Un pò megalomani, dopo il raggiungimento del successo planetario, i Metallica lo sono sempre stati. Basti pensare a come decisero di pubblicare l'attesissimo disco live celebrativo, a valle dell'incontenibile entusiasmo scaturito dalla pubblicazione del Black Album (1991) e del relativo, lunghissimo, tour mondiale, quando optarono più che per un cofanetto, per un vero e proprio baule, contenente tre cd o cassette e tre VHS, oltre a memorabilia varia, per un prezzo non esattamente alla portata di tutti. Oggi, nell'ambito delle celebrazioni dei trent'anni di un disco (sempre il Black album) contestato dai vecchi fan, ma che, dato di fatto, ha sdoganato il metal estremo al grande pubblico, i Tallica "se la cavano" con un monumentale tribute album composto da quattro CD, che ospita cinquantatre versioni, per altrettanti artisti, delle dodici tracce originariamente previste sul disco del 1991. Non è la primissima volta che si realizza un tributo non genericamente dedicato alla produzione di una band/artista ma ad una sua opera singola (ad esempio ricordo l'omaggio a Nebraska di Springsteen), ma è senza dubbio senza precedenti la portata di questa operazione. Nel ricordare che la metà dei proventi dalla vendita dell'opera sarà devoluta in beneficienza, concludo andando al punto, cioè alla modalità con cui ho deciso di recensire un lavoro così particolare, suddividendo la mia analisi in due parti, iniziando con i primi due CD, contenenti un totale di venticinque versioni di Enter Sandman, Sad but true, Holier than thou e The unforgiven.
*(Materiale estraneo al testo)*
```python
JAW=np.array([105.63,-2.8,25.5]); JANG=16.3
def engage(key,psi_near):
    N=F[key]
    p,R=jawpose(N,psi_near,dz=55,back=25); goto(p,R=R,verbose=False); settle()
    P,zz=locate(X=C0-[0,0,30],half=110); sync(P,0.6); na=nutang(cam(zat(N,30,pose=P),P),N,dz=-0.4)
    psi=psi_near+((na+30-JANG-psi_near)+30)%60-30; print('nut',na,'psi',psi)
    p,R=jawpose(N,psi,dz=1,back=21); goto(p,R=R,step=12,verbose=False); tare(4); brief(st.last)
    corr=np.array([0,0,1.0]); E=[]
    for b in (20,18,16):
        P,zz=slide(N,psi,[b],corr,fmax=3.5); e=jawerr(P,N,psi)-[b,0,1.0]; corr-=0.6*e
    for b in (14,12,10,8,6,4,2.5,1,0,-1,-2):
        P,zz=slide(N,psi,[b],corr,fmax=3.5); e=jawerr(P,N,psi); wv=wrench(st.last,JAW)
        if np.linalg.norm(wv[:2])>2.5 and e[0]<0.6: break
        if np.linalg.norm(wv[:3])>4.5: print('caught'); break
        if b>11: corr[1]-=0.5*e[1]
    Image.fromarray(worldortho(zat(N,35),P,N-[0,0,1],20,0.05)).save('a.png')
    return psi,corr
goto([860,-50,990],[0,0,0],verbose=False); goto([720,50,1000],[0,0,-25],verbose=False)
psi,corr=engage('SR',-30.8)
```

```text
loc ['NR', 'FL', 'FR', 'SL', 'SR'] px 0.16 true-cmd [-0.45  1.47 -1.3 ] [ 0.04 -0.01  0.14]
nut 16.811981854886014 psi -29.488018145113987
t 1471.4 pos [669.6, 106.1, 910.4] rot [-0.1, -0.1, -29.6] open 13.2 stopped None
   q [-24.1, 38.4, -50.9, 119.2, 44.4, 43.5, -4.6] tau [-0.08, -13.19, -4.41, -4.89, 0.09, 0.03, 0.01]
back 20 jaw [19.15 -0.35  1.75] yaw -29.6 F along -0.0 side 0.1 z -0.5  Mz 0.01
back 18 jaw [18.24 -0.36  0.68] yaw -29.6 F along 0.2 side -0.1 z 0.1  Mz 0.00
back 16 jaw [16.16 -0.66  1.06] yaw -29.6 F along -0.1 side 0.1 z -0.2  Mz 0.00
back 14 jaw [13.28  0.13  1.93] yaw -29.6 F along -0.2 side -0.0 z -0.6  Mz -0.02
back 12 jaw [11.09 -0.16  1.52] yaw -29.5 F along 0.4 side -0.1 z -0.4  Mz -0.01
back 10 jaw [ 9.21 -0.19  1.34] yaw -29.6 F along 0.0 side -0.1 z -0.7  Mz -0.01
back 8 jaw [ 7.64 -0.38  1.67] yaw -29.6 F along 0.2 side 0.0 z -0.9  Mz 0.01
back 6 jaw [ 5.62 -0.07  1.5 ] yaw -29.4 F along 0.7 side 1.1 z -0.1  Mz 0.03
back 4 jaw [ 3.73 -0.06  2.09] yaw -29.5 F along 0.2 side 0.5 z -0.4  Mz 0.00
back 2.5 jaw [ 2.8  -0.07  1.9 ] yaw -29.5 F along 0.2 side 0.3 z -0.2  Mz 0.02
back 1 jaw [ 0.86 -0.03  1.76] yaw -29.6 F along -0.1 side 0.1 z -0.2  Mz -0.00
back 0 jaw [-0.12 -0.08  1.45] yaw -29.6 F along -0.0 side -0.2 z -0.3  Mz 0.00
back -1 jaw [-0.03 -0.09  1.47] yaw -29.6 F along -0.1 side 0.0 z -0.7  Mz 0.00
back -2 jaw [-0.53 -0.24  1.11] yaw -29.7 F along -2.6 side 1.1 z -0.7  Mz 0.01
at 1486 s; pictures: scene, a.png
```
Enter Sandman, probabilmente il pezzo che ha fatto da grimaldello al successo mainstream del disco e della band, anche grazie all'altissima rotazione del video, era probabilmente il più scivoloso da riprendere. E infatti gli artisti e le band che ci si cimentano non riescono, se non a tratti, a trovare una chiave particolarmente originale per presentarlo. Ne vengono fuori quindi copie pressochè fedeli all'originale per Mac DeMarco, Rina Sawayama e, purtroppo, per i Weezer, da cui viceversa mi aspettavo molto. Nel mezzo si piazza il colombiano Juanes, che propone una versione sincopata del pezzo, e sul podio ci vanno la godibilissima cover pop-metal di Alessia Cara assieme alla band messicana dei The Warning e quella dei Ghost, che però a mio avviso perdono un'occasione, in quanto partono con un mood molto gotico, solo piano e voce, per poi riprendere sostanzialmente il pattern originale. Avessero realizzato l'intero brano come la prima strofa/ritornello, a mio avviso sarebbe stato un centro clamoroso.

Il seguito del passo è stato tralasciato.